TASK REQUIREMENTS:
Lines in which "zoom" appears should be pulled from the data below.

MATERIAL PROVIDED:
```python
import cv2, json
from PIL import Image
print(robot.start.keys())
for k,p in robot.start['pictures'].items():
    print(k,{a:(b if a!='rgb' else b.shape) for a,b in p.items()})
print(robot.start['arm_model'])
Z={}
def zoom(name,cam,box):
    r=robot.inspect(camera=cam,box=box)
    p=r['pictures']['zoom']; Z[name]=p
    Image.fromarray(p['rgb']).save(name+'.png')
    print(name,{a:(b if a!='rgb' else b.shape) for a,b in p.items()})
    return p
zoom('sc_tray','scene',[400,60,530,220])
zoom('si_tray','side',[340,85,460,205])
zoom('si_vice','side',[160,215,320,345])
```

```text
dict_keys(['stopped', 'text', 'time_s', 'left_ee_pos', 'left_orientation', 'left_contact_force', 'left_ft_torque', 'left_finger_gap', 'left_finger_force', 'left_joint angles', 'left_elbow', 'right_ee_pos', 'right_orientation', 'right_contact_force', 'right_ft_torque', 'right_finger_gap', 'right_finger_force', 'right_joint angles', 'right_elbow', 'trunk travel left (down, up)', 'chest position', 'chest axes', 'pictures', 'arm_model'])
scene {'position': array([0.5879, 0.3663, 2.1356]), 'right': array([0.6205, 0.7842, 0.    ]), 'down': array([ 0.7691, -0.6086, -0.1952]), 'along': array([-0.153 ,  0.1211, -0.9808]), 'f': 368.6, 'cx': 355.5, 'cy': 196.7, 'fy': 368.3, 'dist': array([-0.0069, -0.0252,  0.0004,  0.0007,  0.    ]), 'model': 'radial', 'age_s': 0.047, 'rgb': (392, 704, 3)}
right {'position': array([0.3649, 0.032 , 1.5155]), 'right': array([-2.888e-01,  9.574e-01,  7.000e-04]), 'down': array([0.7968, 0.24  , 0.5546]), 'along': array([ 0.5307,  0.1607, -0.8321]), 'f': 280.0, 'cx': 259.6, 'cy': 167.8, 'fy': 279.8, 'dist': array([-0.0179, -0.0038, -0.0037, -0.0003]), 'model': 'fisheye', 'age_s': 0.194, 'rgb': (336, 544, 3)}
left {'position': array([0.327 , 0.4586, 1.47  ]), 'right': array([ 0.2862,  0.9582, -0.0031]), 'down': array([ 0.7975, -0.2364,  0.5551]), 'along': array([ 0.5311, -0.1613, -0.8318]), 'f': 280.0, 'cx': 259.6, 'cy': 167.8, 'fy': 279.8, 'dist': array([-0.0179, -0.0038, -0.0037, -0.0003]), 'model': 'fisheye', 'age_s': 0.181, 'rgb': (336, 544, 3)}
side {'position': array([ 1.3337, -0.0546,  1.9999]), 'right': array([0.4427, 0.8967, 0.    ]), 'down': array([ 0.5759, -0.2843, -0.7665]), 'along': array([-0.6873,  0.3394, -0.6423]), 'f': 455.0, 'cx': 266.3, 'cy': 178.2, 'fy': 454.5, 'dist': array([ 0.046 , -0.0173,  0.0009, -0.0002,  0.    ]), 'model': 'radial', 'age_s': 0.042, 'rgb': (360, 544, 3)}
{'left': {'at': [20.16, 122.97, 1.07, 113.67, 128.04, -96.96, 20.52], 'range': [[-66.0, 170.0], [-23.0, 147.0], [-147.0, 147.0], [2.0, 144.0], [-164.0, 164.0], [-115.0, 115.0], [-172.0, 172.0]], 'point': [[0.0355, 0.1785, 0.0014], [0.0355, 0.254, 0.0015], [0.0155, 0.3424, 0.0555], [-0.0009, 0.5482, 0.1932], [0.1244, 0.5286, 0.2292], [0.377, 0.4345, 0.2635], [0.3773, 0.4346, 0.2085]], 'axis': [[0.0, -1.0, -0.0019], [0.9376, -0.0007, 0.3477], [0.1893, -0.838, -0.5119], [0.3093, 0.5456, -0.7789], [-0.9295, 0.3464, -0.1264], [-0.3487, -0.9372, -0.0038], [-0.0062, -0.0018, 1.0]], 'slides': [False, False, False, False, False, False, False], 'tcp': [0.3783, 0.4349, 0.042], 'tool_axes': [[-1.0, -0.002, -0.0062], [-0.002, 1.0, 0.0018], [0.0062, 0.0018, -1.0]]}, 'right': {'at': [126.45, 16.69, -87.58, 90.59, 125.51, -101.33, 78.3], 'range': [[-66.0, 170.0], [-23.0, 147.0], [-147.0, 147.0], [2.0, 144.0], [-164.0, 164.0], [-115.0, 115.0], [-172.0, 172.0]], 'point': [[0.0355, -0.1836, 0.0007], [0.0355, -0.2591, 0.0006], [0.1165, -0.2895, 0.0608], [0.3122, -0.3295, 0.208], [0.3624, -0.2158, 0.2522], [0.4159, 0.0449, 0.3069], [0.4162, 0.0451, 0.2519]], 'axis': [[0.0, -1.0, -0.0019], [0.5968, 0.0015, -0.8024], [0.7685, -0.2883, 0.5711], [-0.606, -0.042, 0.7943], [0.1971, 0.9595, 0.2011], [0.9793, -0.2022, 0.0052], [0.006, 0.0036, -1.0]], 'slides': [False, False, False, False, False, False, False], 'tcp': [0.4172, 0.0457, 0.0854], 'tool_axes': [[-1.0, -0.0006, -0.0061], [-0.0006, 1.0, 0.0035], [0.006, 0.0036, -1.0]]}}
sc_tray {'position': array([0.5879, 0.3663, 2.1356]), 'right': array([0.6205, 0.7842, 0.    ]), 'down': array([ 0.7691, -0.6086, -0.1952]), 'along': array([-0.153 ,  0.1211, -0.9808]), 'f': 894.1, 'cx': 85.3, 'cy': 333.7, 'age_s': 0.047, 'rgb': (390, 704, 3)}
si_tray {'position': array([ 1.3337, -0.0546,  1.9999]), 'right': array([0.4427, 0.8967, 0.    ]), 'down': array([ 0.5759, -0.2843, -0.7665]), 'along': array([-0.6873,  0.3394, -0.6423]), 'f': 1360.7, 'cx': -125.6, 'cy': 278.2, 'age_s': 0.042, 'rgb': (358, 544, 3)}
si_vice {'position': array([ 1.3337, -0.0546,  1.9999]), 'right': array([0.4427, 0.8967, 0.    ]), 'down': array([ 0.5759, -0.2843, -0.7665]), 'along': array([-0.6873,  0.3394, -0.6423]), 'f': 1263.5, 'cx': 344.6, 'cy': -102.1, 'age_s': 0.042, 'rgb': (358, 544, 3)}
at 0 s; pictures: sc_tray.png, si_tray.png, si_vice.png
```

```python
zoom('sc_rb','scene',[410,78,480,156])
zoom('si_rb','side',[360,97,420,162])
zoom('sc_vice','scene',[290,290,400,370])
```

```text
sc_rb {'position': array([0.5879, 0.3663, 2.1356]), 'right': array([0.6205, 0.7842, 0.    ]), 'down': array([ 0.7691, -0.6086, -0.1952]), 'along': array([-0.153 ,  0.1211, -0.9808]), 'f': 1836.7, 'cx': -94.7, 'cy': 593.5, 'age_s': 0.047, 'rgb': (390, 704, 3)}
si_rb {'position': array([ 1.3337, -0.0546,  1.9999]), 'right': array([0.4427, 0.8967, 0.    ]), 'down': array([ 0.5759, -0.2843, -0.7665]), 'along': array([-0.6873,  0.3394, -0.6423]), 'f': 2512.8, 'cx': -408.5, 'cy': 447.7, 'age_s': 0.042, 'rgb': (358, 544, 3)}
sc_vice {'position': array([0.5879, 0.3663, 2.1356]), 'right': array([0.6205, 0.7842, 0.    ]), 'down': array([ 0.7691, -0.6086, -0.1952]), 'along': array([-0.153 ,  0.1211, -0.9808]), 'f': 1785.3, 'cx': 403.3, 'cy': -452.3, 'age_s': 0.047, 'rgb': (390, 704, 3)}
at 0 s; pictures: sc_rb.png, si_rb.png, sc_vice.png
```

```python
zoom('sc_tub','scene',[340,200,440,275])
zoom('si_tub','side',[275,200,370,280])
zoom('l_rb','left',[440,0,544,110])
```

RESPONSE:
def zoom(name,cam,box):
    p=r['pictures']['zoom']; Z[name]=p
zoom('sc_tray','scene',[400,60,530,220])
zoom('si_tray','side',[340,85,460,205])
zoom('si_vice','side',[160,215,320,345])
zoom('sc_rb','scene',[410,78,480,156])
zoom('si_rb','side',[360,97,420,162])
zoom('sc_vice','scene',[290,290,400,370])
zoom('sc_tub','scene',[340,200,440,275])
zoom('si_tub','side',[275,200,370,280])
zoom('l_rb','left',[440,0,544,110])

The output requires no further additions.